1970’de uygulanmaya başlanan Gazi Eğitim Enstitüsü Müzik Şubesi 1970 Programında günümüz Armoni-Kontrpuan-Eşlik dersine denk düşen müzik teorisi dersi üç yıla yayılarak düzenlenmiştir. İlk yıl ezgi bilgisi, aralık bilgisi, okul şarkılarının iki seslendirilmesi, esas akorlar ve çevrilmeleri, geçici, işleyici ve

geciktirici sesler olarak; ikinci yıl dominant yedili ve dokuzlu akorlar, antisipasyon ve pedal, yan dereceler, eser çözümlemeleri, okul şarkılarına piyanoda eşlik çalışmaları, iki sesli kontrapunkt çalışmaları; üçüncü sınıfta ise armoni: diyatonik modülasyon ve alterasyon, Kromatik ve enarmonik modülasyon hakkında genel bilgi, kontrapunt: imitasyon, kanon, füg, üç ve dört sesli kontrapunt hakkında genel bilgi, eser çözümlemeleri, okul şarkılarına piyanoda eşlik çalışmaları, okul şarkılarının çeşitli çalgı ve ses topluluklar için düzenlenmesi, 20. yüzyıl müziği hakkında genel bilgi, müzik öğretmeni adaylarının gidecekleri okullarda verecekleri armoni konuları için öğrenim yolları belirtilmesi ve geliştirilmesi şeklinde programlanmıştır.

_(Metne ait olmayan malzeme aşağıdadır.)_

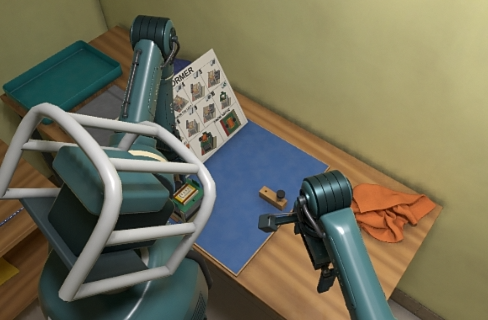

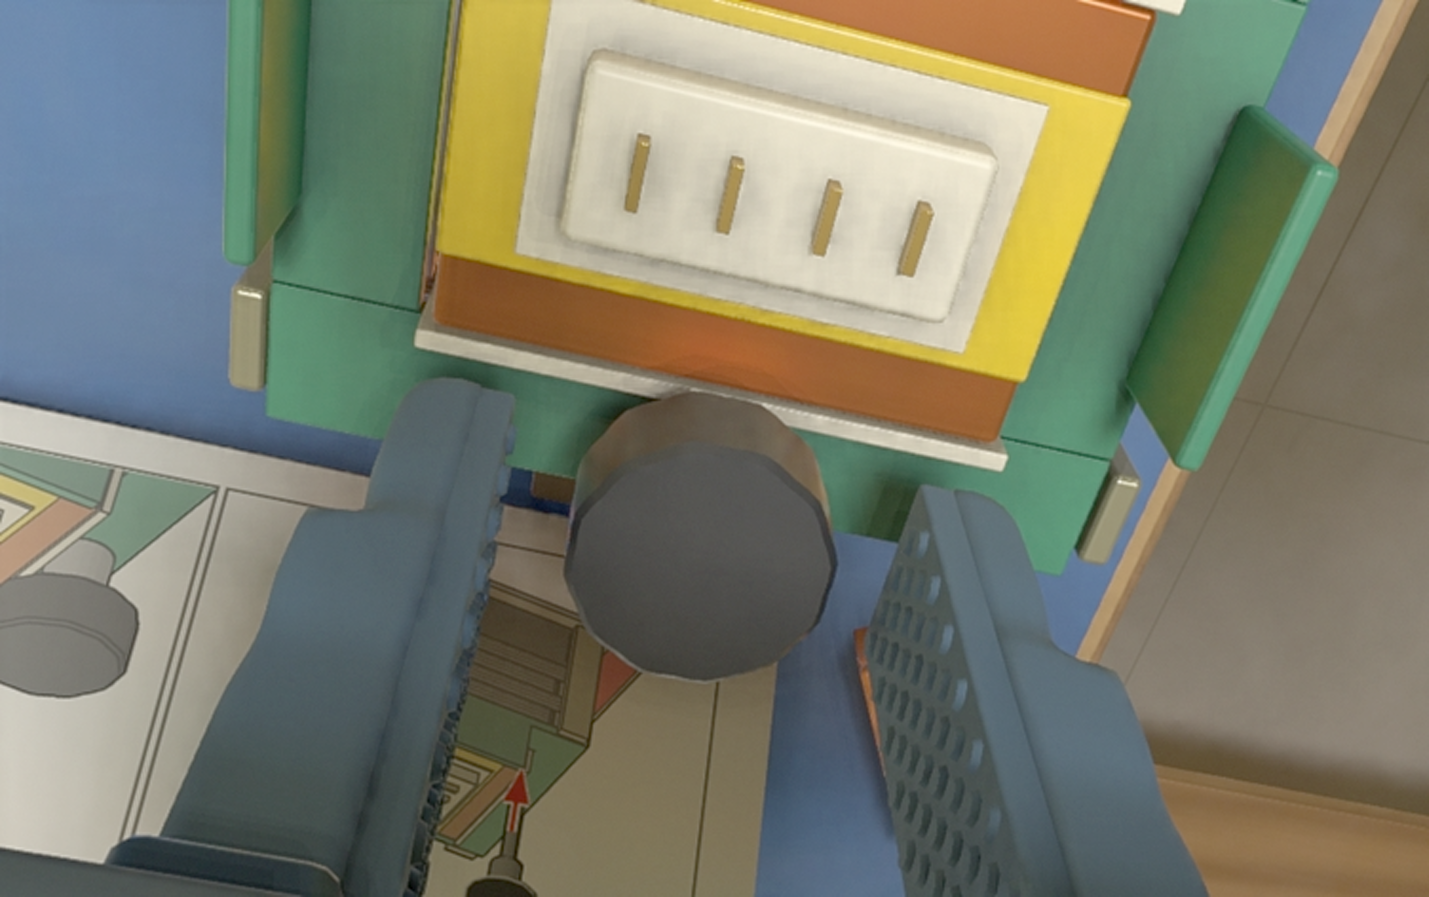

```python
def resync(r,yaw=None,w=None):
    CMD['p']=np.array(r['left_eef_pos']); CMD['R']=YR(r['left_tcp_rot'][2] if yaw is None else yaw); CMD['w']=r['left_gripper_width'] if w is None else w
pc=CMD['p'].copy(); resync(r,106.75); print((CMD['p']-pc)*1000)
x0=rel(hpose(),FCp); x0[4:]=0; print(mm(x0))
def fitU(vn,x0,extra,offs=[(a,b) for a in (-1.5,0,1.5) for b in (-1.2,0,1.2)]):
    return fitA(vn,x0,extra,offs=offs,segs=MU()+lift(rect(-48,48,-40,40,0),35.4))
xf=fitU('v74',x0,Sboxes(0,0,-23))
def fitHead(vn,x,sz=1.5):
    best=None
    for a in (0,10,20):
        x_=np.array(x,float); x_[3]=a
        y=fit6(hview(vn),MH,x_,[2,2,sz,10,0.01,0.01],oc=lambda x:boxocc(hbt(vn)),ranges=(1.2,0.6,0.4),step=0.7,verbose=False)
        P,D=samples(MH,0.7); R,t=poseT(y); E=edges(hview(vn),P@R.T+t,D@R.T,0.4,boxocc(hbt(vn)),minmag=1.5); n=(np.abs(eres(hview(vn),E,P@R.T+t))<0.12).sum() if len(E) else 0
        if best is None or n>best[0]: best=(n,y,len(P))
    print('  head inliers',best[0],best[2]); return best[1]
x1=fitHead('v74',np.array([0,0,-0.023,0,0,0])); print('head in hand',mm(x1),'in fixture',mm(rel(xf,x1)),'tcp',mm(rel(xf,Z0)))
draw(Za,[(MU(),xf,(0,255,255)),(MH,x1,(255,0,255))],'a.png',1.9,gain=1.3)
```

1978 ile 1982 yılları arasında uygulanmış olan Gazi Yüksek Öğretmen Okulu Müzik Bölümü Programında ise ikinci yılda Dikey Çokseslendirme I-II, ve Müzik Biçimleri; üçüncü yılda Yatay Çokseslendirme I-II ve dördüncü yılda yer alan Eser Çözümleme derslerinin tanım ve içerikleri Ek 1’de bulunabilir. (Uçan, 1996: 159)

YÖK müzik öğretmenliği lisans programı 1997 ve 2006 yıllarında düzenlenmiştir. Bu eğitim programlarında armoni eğitimine yönelik olarak Armoni- Kontrpuan-Eşlik I, II, III ve IV adlı dersler bulunmaktadır. Ders içeriklerine yönelik açıklamalar Ek 1’de bulunabilir.